Kenyan government allocates US$143K to revive dormant Kimuri Coffee Factory 

The government plans to inject Kes18.5 million (US$143K) to revitalize the Kimuri Coffee Factory, aiming to boost production and support farmers.

KENYA – The Kenyan government has announced a Kes18.5 million (US$143K) investment to revive the dormant Kimuri Coffee Factory in Kairi Village, Murang’a County.  

The initiative is part of President William Ruto’s broader strategy to sustain development projects and strengthen the coffee sector in the Mt.
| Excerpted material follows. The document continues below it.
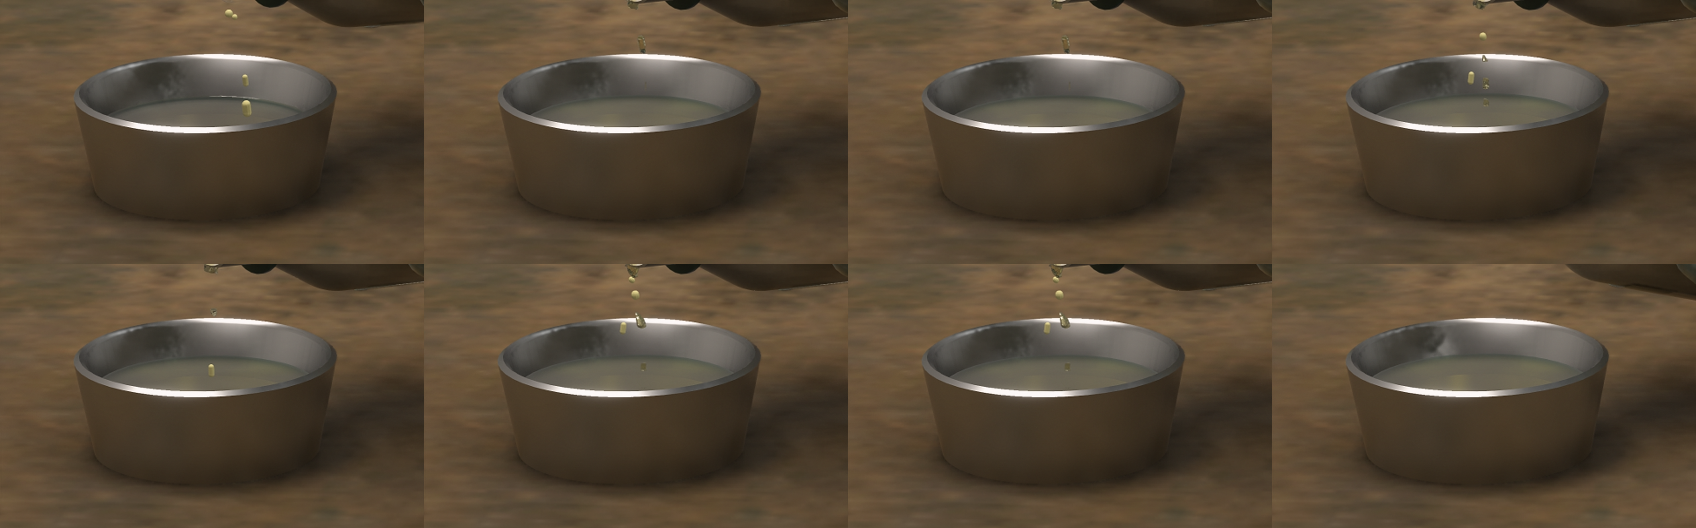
Kenya region. 

Cabinet Secretary for Cooperative Development, Wycliffe Oparanya, confirmed that the funds will be allocated in the next financial year, beginning June 2025. “Part of these funds will be used to support the revitalization of the operations of the Coffee Cooperative Society,” he said. 

According to a statement submitted to the Senate, Oparanya noted that the factory requires essential infrastructure upgrades, including drying tables, electricity reconnection, and coffee pulping machinery.  
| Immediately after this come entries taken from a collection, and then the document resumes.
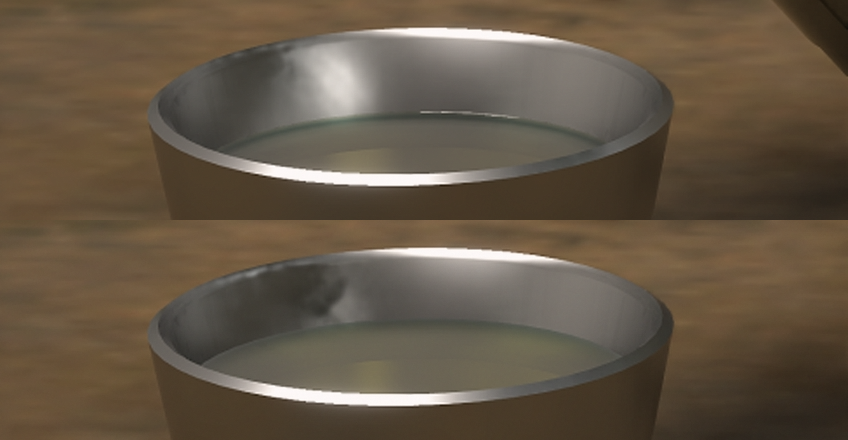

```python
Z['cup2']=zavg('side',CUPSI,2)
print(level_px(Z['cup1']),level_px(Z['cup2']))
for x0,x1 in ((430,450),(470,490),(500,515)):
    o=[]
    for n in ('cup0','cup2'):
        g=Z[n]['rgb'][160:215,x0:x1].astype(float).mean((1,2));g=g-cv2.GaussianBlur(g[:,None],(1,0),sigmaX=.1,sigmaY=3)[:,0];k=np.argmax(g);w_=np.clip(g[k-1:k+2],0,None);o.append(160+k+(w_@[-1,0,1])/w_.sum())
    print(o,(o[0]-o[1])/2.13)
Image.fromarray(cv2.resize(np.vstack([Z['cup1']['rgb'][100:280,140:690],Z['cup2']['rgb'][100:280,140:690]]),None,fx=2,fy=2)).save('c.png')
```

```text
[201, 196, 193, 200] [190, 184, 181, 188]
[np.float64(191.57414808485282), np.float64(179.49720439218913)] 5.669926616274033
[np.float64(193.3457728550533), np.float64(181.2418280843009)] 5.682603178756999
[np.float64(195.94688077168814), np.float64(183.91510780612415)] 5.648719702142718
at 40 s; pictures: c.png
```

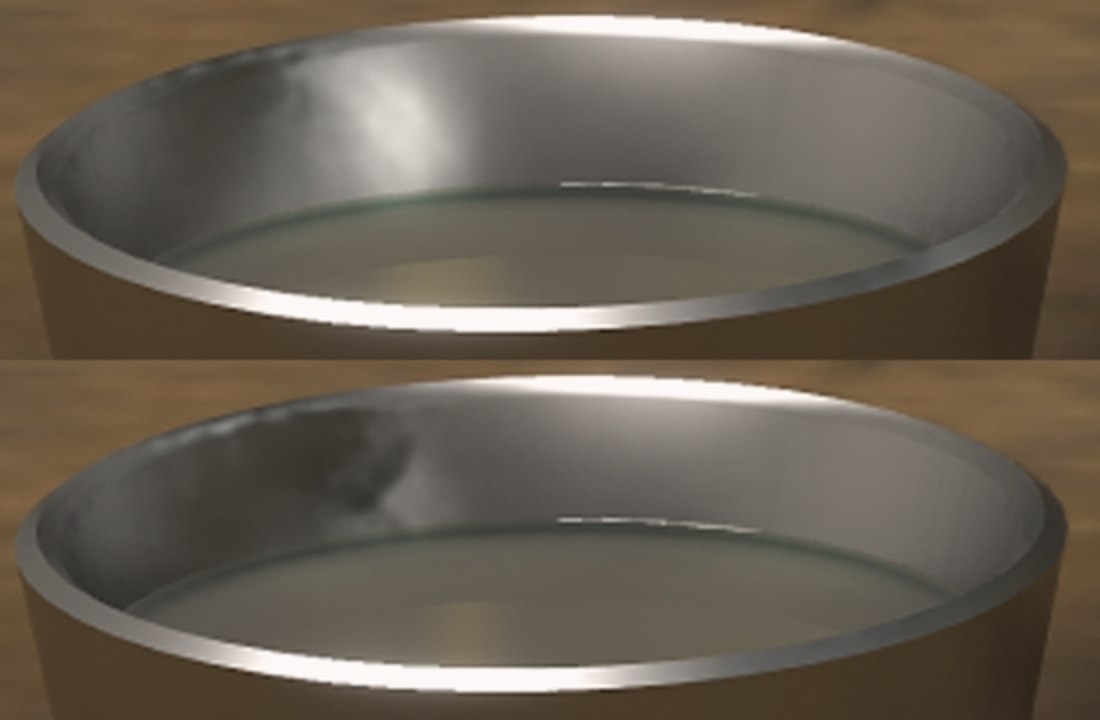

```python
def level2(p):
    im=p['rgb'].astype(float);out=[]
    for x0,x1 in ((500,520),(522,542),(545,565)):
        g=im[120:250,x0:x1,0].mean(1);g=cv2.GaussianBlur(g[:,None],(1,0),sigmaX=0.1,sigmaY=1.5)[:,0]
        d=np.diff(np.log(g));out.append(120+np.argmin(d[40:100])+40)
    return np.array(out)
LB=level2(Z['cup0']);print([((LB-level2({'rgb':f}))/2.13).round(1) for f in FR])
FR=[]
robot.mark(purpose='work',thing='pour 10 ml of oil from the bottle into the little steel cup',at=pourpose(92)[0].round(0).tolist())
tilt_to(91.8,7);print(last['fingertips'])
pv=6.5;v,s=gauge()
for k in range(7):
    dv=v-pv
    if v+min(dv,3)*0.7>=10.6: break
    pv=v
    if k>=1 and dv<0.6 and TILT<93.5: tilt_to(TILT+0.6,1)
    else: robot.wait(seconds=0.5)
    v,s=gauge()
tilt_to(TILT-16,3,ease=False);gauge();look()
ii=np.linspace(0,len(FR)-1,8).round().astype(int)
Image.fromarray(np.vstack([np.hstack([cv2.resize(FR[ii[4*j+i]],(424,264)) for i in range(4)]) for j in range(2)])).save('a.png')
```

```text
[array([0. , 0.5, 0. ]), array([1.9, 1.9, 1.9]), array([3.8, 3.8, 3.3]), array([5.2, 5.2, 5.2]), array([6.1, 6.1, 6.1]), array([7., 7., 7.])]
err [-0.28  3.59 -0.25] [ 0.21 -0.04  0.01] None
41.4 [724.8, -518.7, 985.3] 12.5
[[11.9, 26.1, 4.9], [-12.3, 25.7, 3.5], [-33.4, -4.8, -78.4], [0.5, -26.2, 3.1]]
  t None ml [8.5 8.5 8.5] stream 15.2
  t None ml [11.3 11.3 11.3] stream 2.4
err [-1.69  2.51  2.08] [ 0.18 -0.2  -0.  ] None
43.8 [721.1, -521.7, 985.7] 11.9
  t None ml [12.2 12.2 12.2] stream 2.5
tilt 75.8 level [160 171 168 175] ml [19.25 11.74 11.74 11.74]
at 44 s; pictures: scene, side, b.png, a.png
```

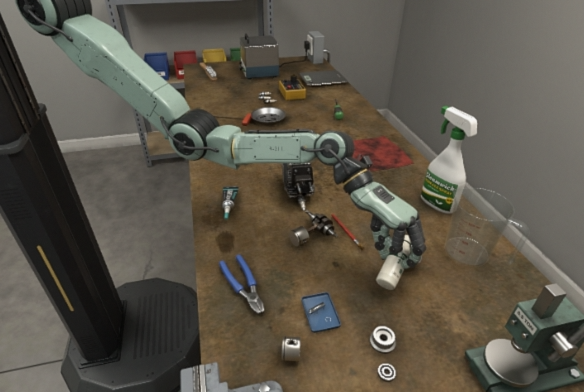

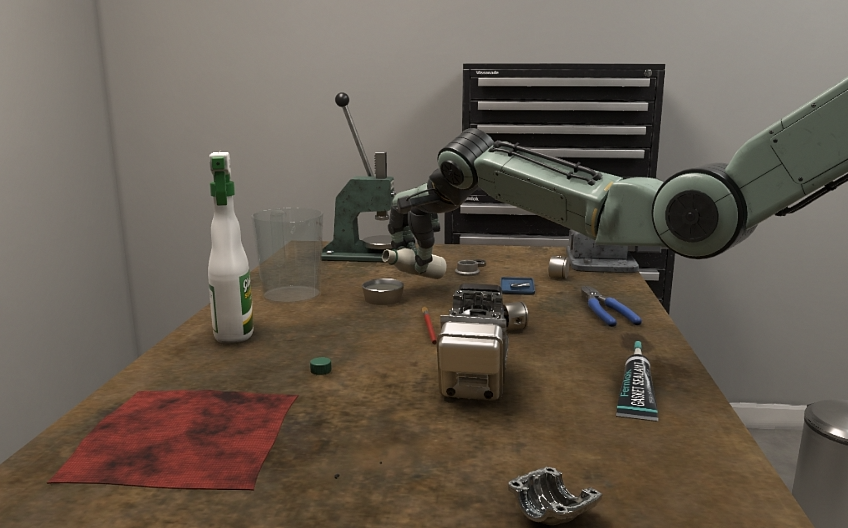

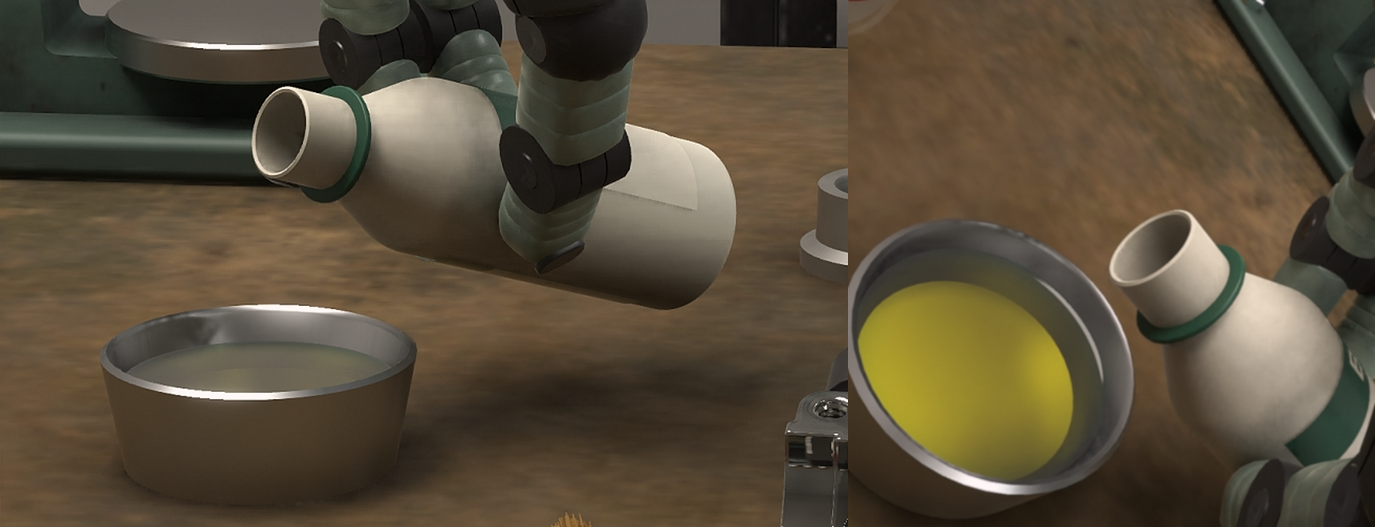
The government has pledged to reconstruct or service these facilities as needed to restore the factory’s operational capacity. 

Beyond financial support, the government will facilitate fresh elections to reconstitute the management committee, provide training for the newly elected leadership, and raise awareness among coffee farmers on the benefits of working within the cooperative. 
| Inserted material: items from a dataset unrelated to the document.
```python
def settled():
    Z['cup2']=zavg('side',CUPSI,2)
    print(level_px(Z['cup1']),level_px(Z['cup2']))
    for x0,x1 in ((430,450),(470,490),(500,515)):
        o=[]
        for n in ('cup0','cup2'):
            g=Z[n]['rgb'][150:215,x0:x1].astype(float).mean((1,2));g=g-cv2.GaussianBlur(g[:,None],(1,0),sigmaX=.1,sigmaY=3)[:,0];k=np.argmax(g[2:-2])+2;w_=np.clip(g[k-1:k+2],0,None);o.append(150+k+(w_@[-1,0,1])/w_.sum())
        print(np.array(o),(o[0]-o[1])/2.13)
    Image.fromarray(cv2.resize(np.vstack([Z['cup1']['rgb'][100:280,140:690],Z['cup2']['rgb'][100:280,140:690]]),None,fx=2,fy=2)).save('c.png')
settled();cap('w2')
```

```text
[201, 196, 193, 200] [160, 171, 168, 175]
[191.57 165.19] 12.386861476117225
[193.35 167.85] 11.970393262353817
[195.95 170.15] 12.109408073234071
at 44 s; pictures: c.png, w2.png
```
Additionally, the government will ensure the restoration of electricity supply to both the factory and farmers within the catchment area. 

Kimuri Coffee Factory, owned by Kimuri Farmers Cooperative Society Ltd, is among several factories in the region that have ceased operations due to financial and structural challenges.  

Other factories linked to the Iyego Co-operative Society have transitioned into collection centers to cut costs amid declining production. 

Several other coffee factories in the broader Mt. Kenya region are also struggling with reduced output. Industry experts attribute these declines to poor payment structures, high input costs, and governance challenges. 

Kimuri Coffee Factory became dormant after its cooperative society split from the larger Njora Farmers Cooperative Society Ltd. The separation led to unsustainable operations caused by a declining membership, reduced coffee production, and ineffective governance. 

Earlier this week, President Ruto highlighted his administration’s efforts to improve coffee payment timelines, reducing the waiting period from six months to five days for cooperatives. By June, he plans to ensure that payments are made directly to farmers within five days.  

“The coffee used to be paid after six months; today, it is paid after five days to cooperatives. My plan by June is that the money will not be paid to cooperatives; it will be paid to the farmer after five days. The price of coffee has risen to Kes 110,” Ruto said. 

Between October 2024 and February 2025, coffee factories auctioned 375,843 bags, weighing 22,528,988 kg, at the Nairobi Coffee Exchange (NCE).  

The coffee generated Kes19.3 billion (US$149.3M), with a 50 kg bag selling at an average price of Kes42,885 (US$331.8). 

NCE CEO Lisper Ndung’u noted that the market has performed well, with high-quality coffee fetching premium prices. She encouraged farmers to follow guidance from agricultural officers to enhance their earnings.